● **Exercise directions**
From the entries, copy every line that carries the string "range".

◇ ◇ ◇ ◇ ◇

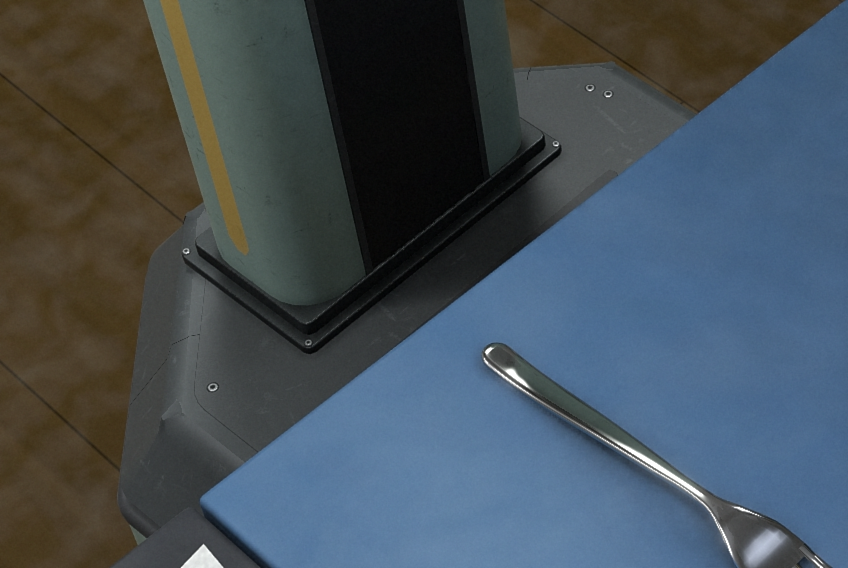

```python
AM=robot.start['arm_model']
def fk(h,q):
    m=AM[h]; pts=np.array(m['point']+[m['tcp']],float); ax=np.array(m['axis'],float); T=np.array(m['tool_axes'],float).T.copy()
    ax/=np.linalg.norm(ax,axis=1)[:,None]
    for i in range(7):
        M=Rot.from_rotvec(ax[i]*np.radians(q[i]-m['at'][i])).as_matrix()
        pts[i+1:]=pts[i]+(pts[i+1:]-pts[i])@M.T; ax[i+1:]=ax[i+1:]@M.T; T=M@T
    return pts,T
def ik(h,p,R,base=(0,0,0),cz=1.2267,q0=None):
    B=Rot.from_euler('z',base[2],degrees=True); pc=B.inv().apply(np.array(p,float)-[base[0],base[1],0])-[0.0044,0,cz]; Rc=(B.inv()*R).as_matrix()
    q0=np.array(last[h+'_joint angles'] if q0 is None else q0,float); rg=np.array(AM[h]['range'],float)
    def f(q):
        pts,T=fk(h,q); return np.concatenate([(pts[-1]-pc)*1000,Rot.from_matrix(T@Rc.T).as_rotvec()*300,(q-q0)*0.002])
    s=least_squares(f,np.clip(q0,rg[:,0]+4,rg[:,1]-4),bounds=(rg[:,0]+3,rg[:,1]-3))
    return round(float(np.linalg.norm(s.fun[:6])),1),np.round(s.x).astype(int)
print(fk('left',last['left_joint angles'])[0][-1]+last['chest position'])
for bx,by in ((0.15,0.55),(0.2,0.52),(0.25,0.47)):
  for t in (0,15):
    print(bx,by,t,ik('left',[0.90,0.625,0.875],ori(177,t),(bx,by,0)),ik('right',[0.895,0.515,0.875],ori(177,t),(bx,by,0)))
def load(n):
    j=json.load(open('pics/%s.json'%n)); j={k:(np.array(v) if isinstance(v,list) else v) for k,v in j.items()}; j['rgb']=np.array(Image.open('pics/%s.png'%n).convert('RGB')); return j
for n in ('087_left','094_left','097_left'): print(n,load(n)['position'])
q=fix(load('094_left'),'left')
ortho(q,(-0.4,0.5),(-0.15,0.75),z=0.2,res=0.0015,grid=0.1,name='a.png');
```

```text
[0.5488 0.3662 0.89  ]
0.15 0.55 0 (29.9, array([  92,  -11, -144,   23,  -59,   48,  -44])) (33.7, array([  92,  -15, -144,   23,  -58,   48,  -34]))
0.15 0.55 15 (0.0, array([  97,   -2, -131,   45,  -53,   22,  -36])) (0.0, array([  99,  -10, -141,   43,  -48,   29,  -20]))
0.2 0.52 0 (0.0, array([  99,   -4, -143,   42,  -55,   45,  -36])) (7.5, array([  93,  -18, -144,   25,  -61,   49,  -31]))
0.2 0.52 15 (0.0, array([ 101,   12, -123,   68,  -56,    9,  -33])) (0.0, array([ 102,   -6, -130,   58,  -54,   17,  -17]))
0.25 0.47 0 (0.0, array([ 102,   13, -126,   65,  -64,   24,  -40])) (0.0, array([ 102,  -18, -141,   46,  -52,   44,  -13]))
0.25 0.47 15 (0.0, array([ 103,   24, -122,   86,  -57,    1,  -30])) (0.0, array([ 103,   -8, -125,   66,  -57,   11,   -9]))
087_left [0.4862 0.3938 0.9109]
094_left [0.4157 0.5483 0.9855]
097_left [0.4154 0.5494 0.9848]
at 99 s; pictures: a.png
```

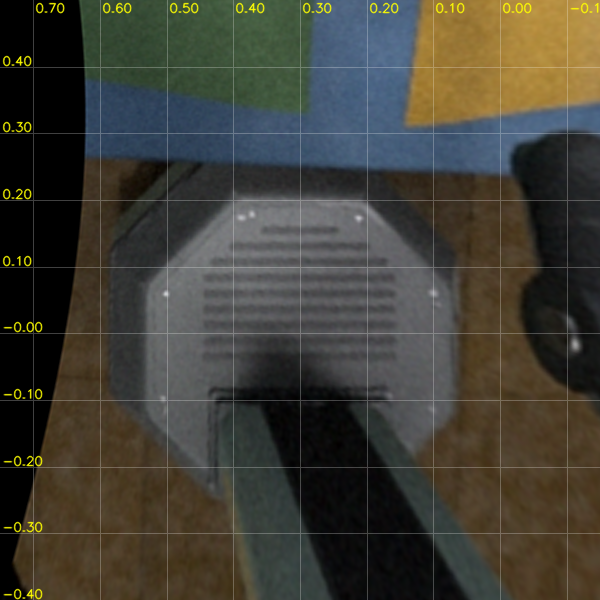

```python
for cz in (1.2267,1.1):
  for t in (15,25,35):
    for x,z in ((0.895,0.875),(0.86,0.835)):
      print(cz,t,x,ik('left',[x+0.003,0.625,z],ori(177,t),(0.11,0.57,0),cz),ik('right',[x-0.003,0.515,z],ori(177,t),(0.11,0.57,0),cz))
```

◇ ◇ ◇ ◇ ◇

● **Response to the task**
    for i in range(7):
    q0=np.array(last[h+'_joint angles'] if q0 is None else q0,float); rg=np.array(AM[h]['range'],float)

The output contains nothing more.